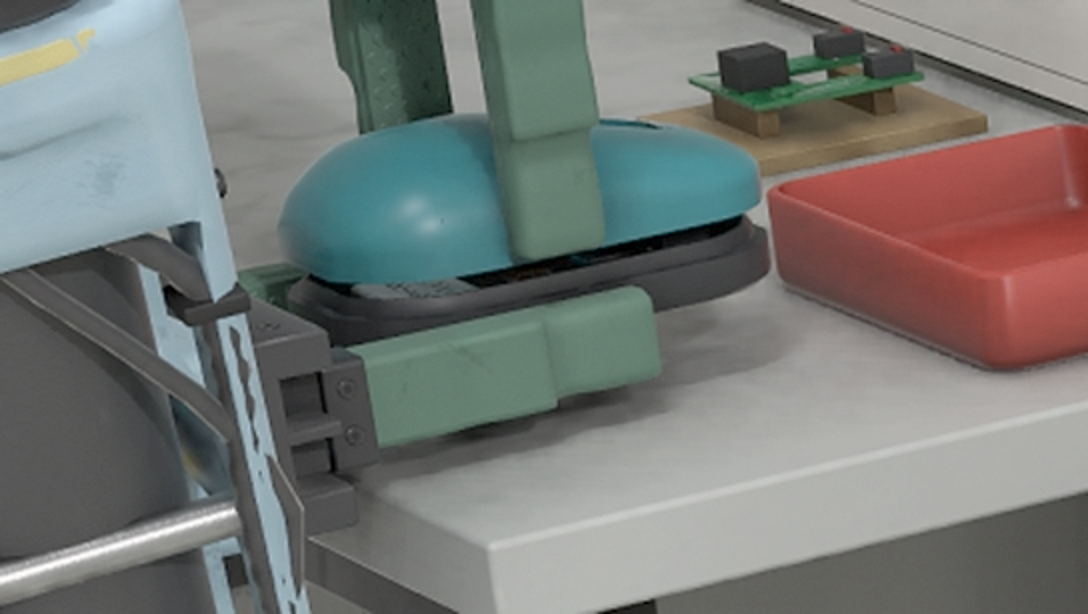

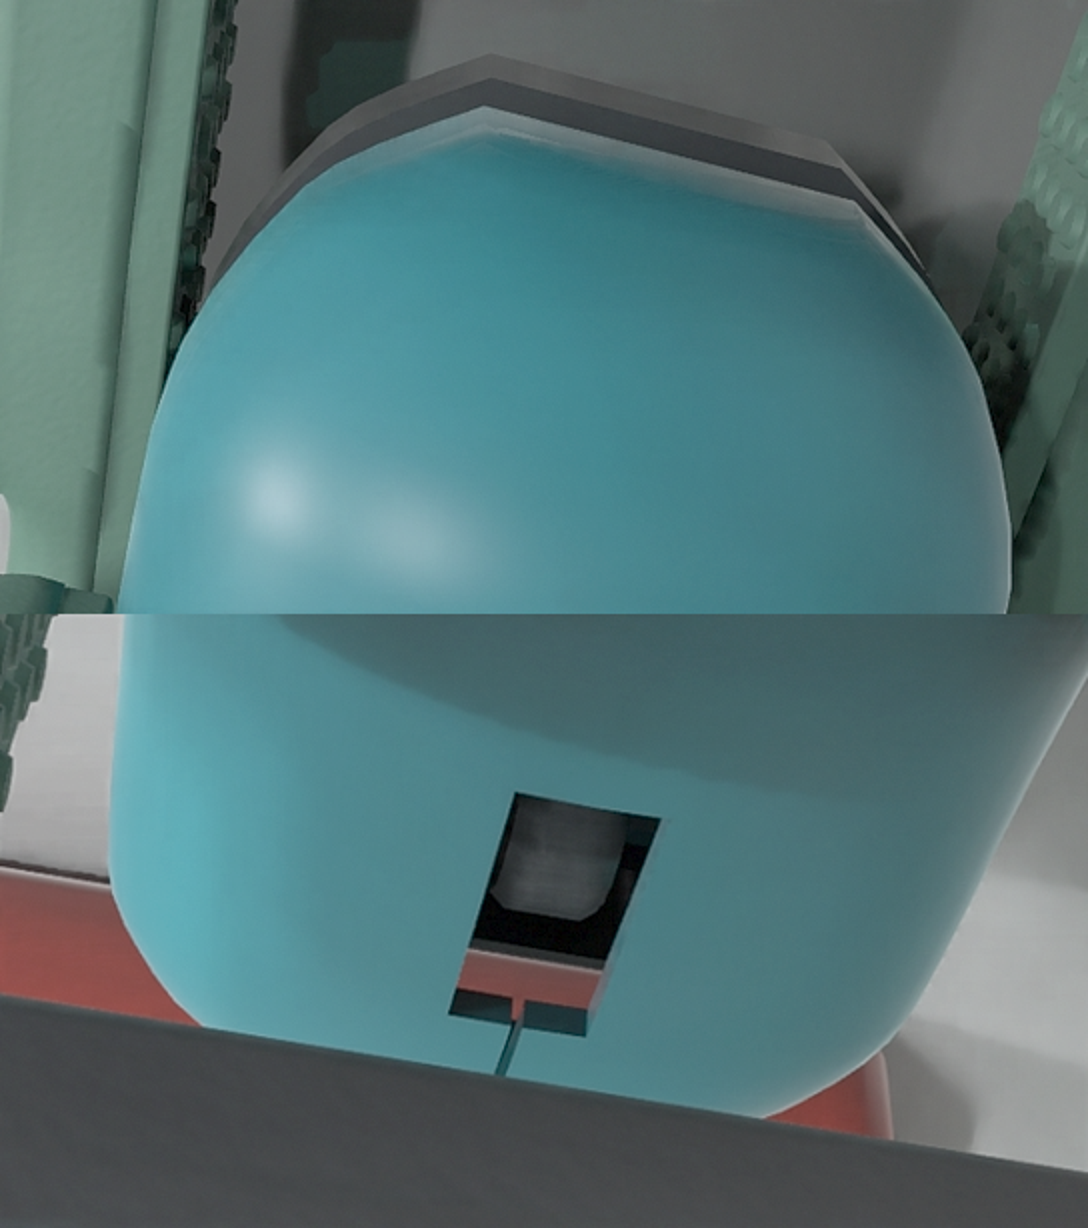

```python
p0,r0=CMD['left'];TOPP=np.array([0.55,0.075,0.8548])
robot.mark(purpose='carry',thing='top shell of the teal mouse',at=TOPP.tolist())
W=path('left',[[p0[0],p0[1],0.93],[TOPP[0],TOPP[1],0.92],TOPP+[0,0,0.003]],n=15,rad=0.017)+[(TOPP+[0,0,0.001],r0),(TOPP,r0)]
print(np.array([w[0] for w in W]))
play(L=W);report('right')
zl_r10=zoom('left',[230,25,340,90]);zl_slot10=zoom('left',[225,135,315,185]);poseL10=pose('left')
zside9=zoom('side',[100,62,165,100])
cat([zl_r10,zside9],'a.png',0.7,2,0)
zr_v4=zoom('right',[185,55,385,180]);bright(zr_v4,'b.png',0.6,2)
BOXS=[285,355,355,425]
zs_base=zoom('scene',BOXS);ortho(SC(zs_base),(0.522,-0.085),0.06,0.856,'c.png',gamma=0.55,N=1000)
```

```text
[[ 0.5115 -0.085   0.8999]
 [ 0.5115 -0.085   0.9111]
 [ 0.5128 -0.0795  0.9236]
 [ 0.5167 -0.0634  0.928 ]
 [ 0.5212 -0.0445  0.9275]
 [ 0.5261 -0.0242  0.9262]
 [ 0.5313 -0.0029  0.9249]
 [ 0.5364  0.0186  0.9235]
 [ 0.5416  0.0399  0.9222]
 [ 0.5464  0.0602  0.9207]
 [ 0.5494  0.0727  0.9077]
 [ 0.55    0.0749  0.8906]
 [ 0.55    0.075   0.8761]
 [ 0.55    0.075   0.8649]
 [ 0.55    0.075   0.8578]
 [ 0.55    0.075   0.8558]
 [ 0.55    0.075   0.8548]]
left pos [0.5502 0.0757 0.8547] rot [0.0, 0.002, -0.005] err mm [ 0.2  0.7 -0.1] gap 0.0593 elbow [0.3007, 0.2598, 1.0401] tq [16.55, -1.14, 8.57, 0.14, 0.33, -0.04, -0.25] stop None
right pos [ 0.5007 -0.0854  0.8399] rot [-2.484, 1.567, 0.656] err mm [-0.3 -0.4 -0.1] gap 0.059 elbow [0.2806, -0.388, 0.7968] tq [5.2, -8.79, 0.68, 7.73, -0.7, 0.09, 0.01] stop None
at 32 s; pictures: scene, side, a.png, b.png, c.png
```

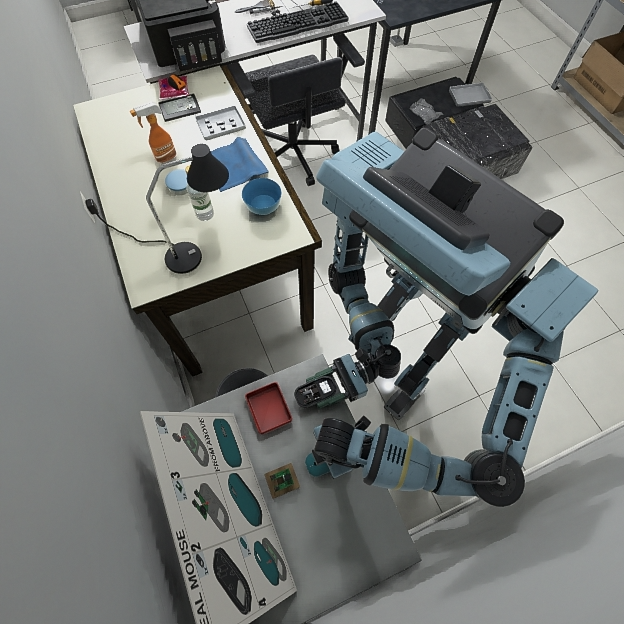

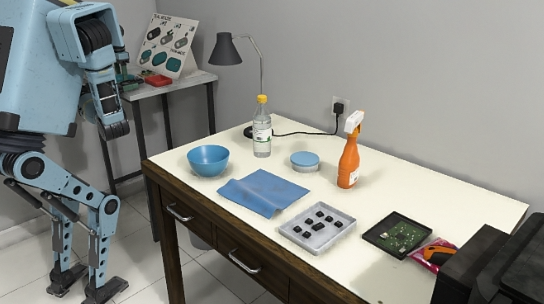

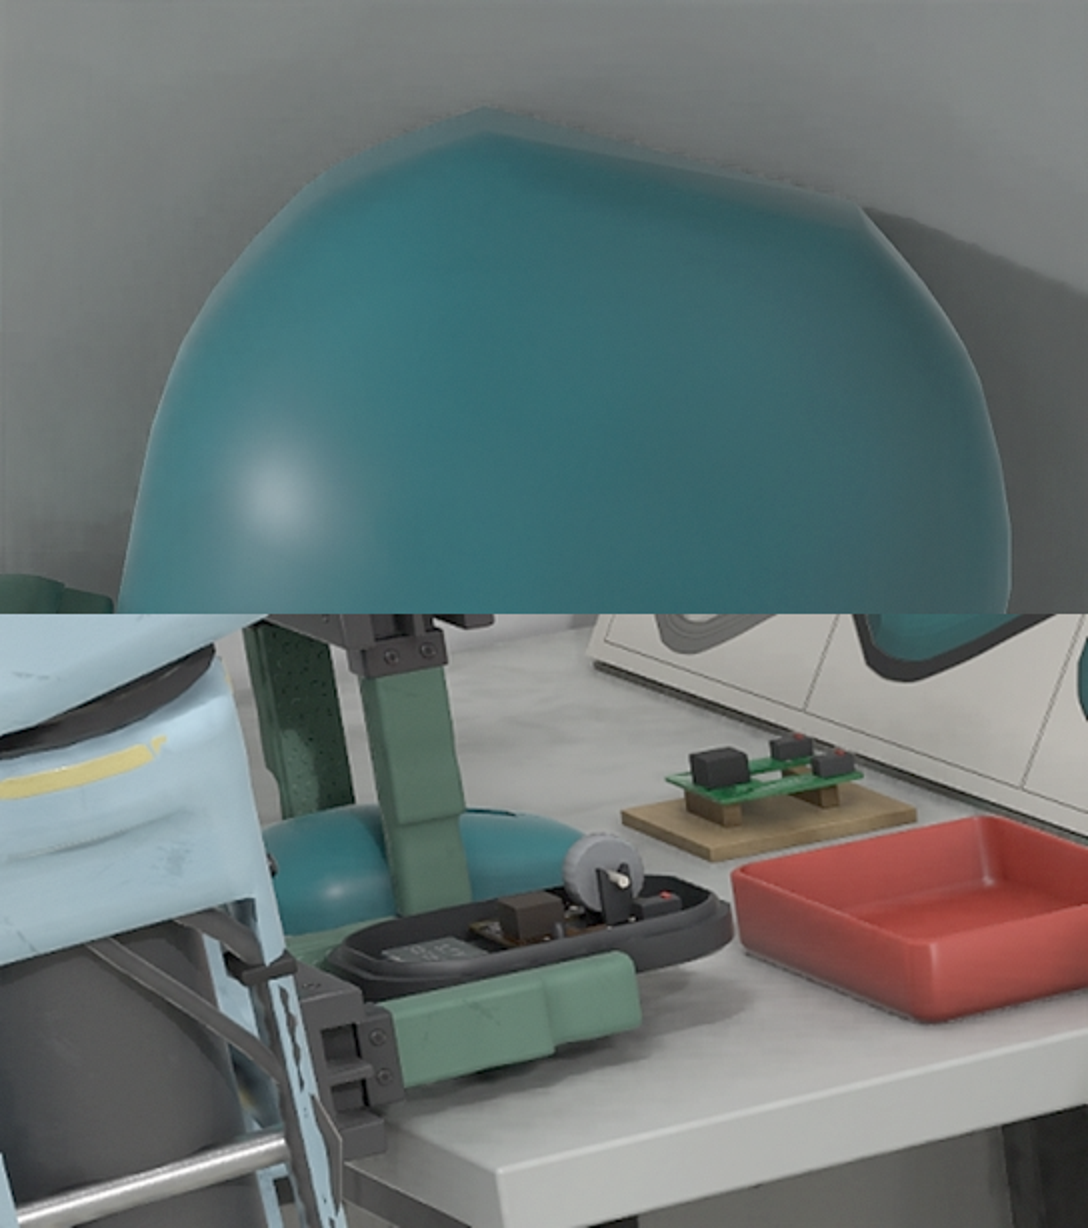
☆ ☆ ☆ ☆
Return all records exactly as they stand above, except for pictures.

```python
p0,r0=CMD['left'];TOPP=np.array([0.55,0.075,0.8548])
robot.mark(purpose='carry',thing='top shell of the teal mouse',at=TOPP.tolist())
W=path('left',[[p0[0],p0[1],0.93],[TOPP[0],TOPP[1],0.92],TOPP+[0,0,0.003]],n=15,rad=0.017)+[(TOPP+[0,0,0.001],r0),(TOPP,r0)]
print(np.array([w[0] for w in W]))
play(L=W);report('right')
zl_r10=zoom('left',[230,25,340,90]);zl_slot10=zoom('left',[225,135,315,185]);poseL10=pose('left')
zside9=zoom('side',[100,62,165,100])
cat([zl_r10,zside9],'a.png',0.7,2,0)
zr_v4=zoom('right',[185,55,385,180]);bright(zr_v4,'b.png',0.6,2)
BOXS=[285,355,355,425]
zs_base=zoom('scene',BOXS);ortho(SC(zs_base),(0.522,-0.085),0.06,0.856,'c.png',gamma=0.55,N=1000)
```

```text
[[ 0.5115 -0.085   0.8999]
 [ 0.5115 -0.085   0.9111]
 [ 0.5128 -0.0795  0.9236]
 [ 0.5167 -0.0634  0.928 ]
 [ 0.5212 -0.0445  0.9275]
 [ 0.5261 -0.0242  0.9262]
 [ 0.5313 -0.0029  0.9249]
 [ 0.5364  0.0186  0.9235]
 [ 0.5416  0.0399  0.9222]
 [ 0.5464  0.0602  0.9207]
 [ 0.5494  0.0727  0.9077]
 [ 0.55    0.0749  0.8906]
 [ 0.55    0.075   0.8761]
 [ 0.55    0.075   0.8649]
 [ 0.55    0.075   0.8578]
 [ 0.55    0.075   0.8558]
 [ 0.55    0.075   0.8548]]
left pos [0.5502 0.0757 0.8547] rot [0.0, 0.002, -0.005] err mm [ 0.2  0.7 -0.1] gap 0.0593 elbow [0.3007, 0.2598, 1.0401] tq [16.55, -1.14, 8.57, 0.14, 0.33, -0.04, -0.25] stop None
right pos [ 0.5007 -0.0854  0.8399] rot [-2.484, 1.567, 0.656] err mm [-0.3 -0.4 -0.1] gap 0.059 elbow [0.2806, -0.388, 0.7968] tq [5.2, -8.79, 0.68, 7.73, -0.7, 0.09, 0.01] stop None
at 32 s; pictures: scene, side, a.png, b.png, c.png
```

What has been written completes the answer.